De l’autre, un être de vérité qui s’évanouit sous le sens du « je suis » .

Il y a donc une coupure qui fait appel à une suture. Mais pas n’importe laquelle.

 

Marc Darmon avance à ce propos que ce que la topologie de Lacan permet à l’analyste de ne pas oublier, c’est justement comment le sujet est une coupure irréductible ».  Alors, coupure ou suture…?

 

Autrement dit, quel est le point de couture qui fonde le sujet, qui maintient la béance cartésienne qui l’inaugure, son ascèse, aussi bien que la rigueur de notre pratique?

 

Avant d’arriver à ce point de couture, que vous connaissez tous, quelques mots sur les bords de la béance.

 

Pour les illustrer Lacan prend un exemple caricaturale, celui de Piaget et son hypothèse du développement de l’enfant. Cette théorie illustre ce qu’il en est de la connaissance lorsqu’elle s’appuie sur un « être du savoir » qui prétend posséder la vérité incarnée par le petit enfant considéré en quelque sorte comme un objet d’observation, un sous-développé?. C’est une hypothèque, dit Lacan, que l’être du savoir prend sur l’être de la vérité, l’enfant lors de son entrée dans la parole et le langage. L’être du savoir, Piaget, dispose de l’être de la vérité, le petit, comme s’il lui appartenait - c’est ce que le mot hypothèque veut dire - alors que ce n’est pas le cas.

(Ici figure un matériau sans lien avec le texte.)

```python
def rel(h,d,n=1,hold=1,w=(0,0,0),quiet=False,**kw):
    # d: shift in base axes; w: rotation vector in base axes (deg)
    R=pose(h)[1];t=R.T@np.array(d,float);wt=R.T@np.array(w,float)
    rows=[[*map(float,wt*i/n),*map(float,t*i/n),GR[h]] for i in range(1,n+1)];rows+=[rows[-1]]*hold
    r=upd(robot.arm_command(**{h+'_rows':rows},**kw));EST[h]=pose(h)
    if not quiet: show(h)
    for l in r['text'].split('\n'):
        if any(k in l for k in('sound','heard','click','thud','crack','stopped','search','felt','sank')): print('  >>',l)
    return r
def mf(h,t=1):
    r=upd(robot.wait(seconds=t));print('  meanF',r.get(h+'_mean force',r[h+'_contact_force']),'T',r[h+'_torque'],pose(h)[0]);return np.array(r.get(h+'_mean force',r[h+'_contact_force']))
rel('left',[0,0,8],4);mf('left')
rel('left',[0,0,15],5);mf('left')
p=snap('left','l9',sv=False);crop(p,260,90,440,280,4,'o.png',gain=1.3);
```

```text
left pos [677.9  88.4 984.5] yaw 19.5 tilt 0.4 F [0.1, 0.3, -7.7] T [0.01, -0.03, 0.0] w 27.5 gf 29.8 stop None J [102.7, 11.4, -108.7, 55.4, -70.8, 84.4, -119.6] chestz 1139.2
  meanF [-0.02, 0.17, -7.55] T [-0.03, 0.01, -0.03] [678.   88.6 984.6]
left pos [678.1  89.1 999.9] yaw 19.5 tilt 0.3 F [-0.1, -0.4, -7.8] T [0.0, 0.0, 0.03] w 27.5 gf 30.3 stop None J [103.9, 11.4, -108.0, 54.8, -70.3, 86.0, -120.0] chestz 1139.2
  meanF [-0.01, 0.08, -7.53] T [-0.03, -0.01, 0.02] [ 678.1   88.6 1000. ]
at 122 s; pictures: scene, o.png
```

L’intelligence n’est pas ce que croit Piaget pour qui l’évolution de l’enfant consiste à le rendre de plus en plus capable de dialoguer avec lui, Piaget en tant que modèle même de l’intelligence. Et qui plus est, en suivant la volonté prédéterminée de l’Eternel.

 

On saisit par là que la béance est plutôt pansé, dans le sens de pansement, à partir d’une idéalisation imaginaire de supériorité qui présuppose posséder une vérité en méprisant celui qui est interrogé comme substrat de l’effet du signifiant sur le sujet.

 

L’observation du parcours de chaque enfant dans l’acquisition de la parole permet de voir comment se met en place d’emblée une structure complexe, celle du rapport du sujet au signifiant, celle de la béance dont nous parlons, et que Piaget obture.

 

S’il avait pris en compte le caractère premier et primitif de la langue maternelle par rapport au langage savant, comme Dante l’a fait, il aurait évité sa méprise. C’est le Réel à prendre en compte dans cette béance, celui de la langue première, celle qui parle spontanément le nourrisson et l’homme du peuple. C’est ce que Piaget ne perçoit pas mais qui est centrale à la théorie freudienne.

 

Ce noyau subjectif à deux bords comporte donc la présence synchronique d’un être du savoir et d’un être de vérité devant être conçus comme étant tissés entre eux convenablement.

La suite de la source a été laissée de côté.